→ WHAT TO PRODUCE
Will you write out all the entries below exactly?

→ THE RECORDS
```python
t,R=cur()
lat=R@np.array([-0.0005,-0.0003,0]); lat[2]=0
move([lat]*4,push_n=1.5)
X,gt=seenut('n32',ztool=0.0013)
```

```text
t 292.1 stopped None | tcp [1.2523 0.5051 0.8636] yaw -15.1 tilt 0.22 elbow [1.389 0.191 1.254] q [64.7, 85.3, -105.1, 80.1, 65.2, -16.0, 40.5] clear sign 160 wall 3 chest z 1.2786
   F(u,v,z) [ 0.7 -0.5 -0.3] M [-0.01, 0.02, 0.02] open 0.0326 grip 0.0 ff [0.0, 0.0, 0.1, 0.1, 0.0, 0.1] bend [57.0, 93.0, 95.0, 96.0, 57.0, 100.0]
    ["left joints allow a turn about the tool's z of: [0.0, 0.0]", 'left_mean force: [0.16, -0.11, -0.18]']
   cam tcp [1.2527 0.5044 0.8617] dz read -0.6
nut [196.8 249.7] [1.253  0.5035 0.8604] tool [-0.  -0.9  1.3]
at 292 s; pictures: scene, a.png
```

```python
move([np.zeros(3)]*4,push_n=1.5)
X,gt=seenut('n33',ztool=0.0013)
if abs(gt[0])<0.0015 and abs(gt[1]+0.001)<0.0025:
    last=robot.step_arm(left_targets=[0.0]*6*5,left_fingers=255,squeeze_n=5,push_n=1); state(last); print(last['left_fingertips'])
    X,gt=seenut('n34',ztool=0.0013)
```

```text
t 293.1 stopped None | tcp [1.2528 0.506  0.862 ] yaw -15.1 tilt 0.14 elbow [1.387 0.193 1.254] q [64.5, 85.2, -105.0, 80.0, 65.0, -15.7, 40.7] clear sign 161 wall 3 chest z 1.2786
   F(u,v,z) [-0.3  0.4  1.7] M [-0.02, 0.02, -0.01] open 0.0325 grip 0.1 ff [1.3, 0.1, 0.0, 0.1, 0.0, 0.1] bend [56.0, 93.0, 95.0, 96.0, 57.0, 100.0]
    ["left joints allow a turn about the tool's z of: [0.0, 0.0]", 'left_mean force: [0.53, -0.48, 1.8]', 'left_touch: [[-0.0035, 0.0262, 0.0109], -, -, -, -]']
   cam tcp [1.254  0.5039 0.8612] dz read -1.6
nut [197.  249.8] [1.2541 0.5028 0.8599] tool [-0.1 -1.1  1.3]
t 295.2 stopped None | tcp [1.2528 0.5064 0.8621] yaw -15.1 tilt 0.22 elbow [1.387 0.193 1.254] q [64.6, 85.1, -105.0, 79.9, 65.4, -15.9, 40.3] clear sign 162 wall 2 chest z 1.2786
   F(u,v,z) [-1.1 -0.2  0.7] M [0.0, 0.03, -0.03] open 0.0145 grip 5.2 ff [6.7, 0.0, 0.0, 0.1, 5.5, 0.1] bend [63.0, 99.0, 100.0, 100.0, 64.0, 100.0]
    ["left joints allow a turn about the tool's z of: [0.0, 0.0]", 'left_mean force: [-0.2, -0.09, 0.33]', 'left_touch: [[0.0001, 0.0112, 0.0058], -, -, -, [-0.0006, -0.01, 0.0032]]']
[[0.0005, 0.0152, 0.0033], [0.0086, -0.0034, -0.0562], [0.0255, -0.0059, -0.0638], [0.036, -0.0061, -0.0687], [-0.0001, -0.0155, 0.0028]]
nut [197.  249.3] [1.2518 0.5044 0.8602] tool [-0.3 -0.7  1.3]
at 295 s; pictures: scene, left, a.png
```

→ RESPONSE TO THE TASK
```python
t,R=cur()
lat=R@np.array([-0.0005,-0.0003,0]); lat[2]=0
move([lat]*4,push_n=1.5)
X,gt=seenut('n32',ztool=0.0013)
```

```text
t 292.1 stopped None | tcp [1.2523 0.5051 0.8636] yaw -15.1 tilt 0.22 elbow [1.389 0.191 1.254] q [64.7, 85.3, -105.1, 80.1, 65.2, -16.0, 40.5] clear sign 160 wall 3 chest z 1.2786
   F(u,v,z) [ 0.7 -0.5 -0.3] M [-0.01, 0.02, 0.02] open 0.0326 grip 0.0 ff [0.0, 0.0, 0.1, 0.1, 0.0, 0.1] bend [57.0, 93.0, 95.0, 96.0, 57.0, 100.0]
    ["left joints allow a turn about the tool's z of: [0.0, 0.0]", 'left_mean force: [0.16, -0.11, -0.18]']
   cam tcp [1.2527 0.5044 0.8617] dz read -0.6
nut [196.8 249.7] [1.253  0.5035 0.8604] tool [-0.  -0.9  1.3]
at 292 s; pictures: scene, a.png
```

```python
move([np.zeros(3)]*4,push_n=1.5)
X,gt=seenut('n33',ztool=0.0013)
if abs(gt[0])<0.0015 and abs(gt[1]+0.001)<0.0025:
    last=robot.step_arm(left_targets=[0.0]*6*5,left_fingers=255,squeeze_n=5,push_n=1); state(last); print(last['left_fingertips'])
    X,gt=seenut('n34',ztool=0.0013)
```

```text
t 293.1 stopped None | tcp [1.2528 0.506  0.862 ] yaw -15.1 tilt 0.14 elbow [1.387 0.193 1.254] q [64.5, 85.2, -105.0, 80.0, 65.0, -15.7, 40.7] clear sign 161 wall 3 chest z 1.2786
   F(u,v,z) [-0.3  0.4  1.7] M [-0.02, 0.02, -0.01] open 0.0325 grip 0.1 ff [1.3, 0.1, 0.0, 0.1, 0.0, 0.1] bend [56.0, 93.0, 95.0, 96.0, 57.0, 100.0]
    ["left joints allow a turn about the tool's z of: [0.0, 0.0]", 'left_mean force: [0.53, -0.48, 1.8]', 'left_touch: [[-0.0035, 0.0262, 0.0109], -, -, -, -]']
   cam tcp [1.254  0.5039 0.8612] dz read -1.6
nut [197.  249.8] [1.2541 0.5028 0.8599] tool [-0.1 -1.1  1.3]
t 295.2 stopped None | tcp [1.2528 0.5064 0.8621] yaw -15.1 tilt 0.22 elbow [1.387 0.193 1.254] q [64.6, 85.1, -105.0, 79.9, 65.4, -15.9, 40.3] clear sign 162 wall 2 chest z 1.2786
   F(u,v,z) [-1.1 -0.2  0.7] M [0.0, 0.03, -0.03] open 0.0145 grip 5.2 ff [6.7, 0.0, 0.0, 0.1, 5.5, 0.1] bend [63.0, 99.0, 100.0, 100.0, 64.0, 100.0]
    ["left joints allow a turn about the tool's z of: [0.0, 0.0]", 'left_mean force: [-0.2, -0.09, 0.33]', 'left_touch: [[0.0001, 0.0112, 0.0058], -, -, -, [-0.0006, -0.01, 0.0032]]']
[[0.0005, 0.0152, 0.0033], [0.0086, -0.0034, -0.0562], [0.0255, -0.0059, -0.0638], [0.036, -0.0061, -0.0687], [-0.0001, -0.0155, 0.0028]]
nut [197.  249.3] [1.2518 0.5044 0.8602] tool [-0.3 -0.7  1.3]
at 295 s; pictures: scene, left, a.png
```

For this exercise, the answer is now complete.